Several members of this protein family such as SLCO-1A2, -1B1, -3A4 and –4A1 have exhibited tracer PGE2 transport when expressed in Xenopus oocytes (1). SLCO-2B1 does not directly mediate prostaglandin transport but PGA1 and PGA2 have been shown to stimulate SLCO-2B1 dependent uptake of estrone-3-sulphate (36). Transport activity for LTC4 and LTE4 has been shown for human SLCO-1B1 but this transporter was not detected in the analysed cell types (Fig. 1b).

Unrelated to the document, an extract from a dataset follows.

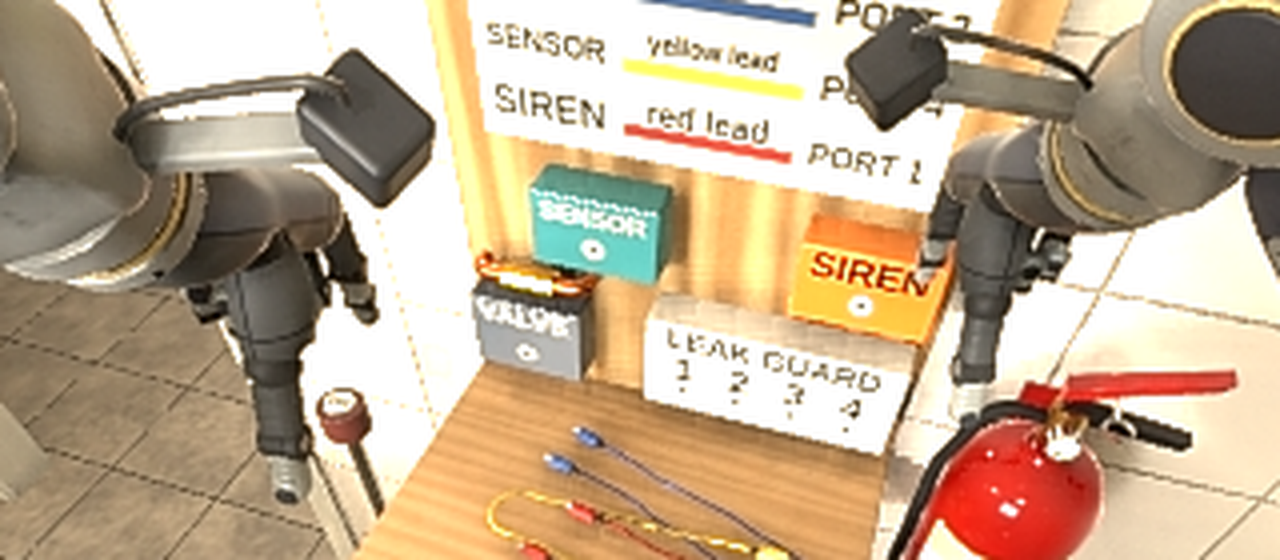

Even though the substrate specificity of the different transport proteins is only partially known, our findings give evidence for the participation of antigen presenting cells in the metabolism of drugs and most probably also of certain allergens. More work has to be done to understand how influx and efflux transporters work together in these cells to move substrates like leukotrienes and prostaglandins toward, or away from, their cognate receptors.


This work was supported by the Interdisciplinary Centre of Clinical Research IZKF BIOMAT (University Hospital RWTH Aachen) and by a grant from the European Commission as part of the Integrated project ‘Novel Testing Strategies for In Vitro Assessment of Allergens (Sens-it-iv) LSHB-CT-2005-018681’.